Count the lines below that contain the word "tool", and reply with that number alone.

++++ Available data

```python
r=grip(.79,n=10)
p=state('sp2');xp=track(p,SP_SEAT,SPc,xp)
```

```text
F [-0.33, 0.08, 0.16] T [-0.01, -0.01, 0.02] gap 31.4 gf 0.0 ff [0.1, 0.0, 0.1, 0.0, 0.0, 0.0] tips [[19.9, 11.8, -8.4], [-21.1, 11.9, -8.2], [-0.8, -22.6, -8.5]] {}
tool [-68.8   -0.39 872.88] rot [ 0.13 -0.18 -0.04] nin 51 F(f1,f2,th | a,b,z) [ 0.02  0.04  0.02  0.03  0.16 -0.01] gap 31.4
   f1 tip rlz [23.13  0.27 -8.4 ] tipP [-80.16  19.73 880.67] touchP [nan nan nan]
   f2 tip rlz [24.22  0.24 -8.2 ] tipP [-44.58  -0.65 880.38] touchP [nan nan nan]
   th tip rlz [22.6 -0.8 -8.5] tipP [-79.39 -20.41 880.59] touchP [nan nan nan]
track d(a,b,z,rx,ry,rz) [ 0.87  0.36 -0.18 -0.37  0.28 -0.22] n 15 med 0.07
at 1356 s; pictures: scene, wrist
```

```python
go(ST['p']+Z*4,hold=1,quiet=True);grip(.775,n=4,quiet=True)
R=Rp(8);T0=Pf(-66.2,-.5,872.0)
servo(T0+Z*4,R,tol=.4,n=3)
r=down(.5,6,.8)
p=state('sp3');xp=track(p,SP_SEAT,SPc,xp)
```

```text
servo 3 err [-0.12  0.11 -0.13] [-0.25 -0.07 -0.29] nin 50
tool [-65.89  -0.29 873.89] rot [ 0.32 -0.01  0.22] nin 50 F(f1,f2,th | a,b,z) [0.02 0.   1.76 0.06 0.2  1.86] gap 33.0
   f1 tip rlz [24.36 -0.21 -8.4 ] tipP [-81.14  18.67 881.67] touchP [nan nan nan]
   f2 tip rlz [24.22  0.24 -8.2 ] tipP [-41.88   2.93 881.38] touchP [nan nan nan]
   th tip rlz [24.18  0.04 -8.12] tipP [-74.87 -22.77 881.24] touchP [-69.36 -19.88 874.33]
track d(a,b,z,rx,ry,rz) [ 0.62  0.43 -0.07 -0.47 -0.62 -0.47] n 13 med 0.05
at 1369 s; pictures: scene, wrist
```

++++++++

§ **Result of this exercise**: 2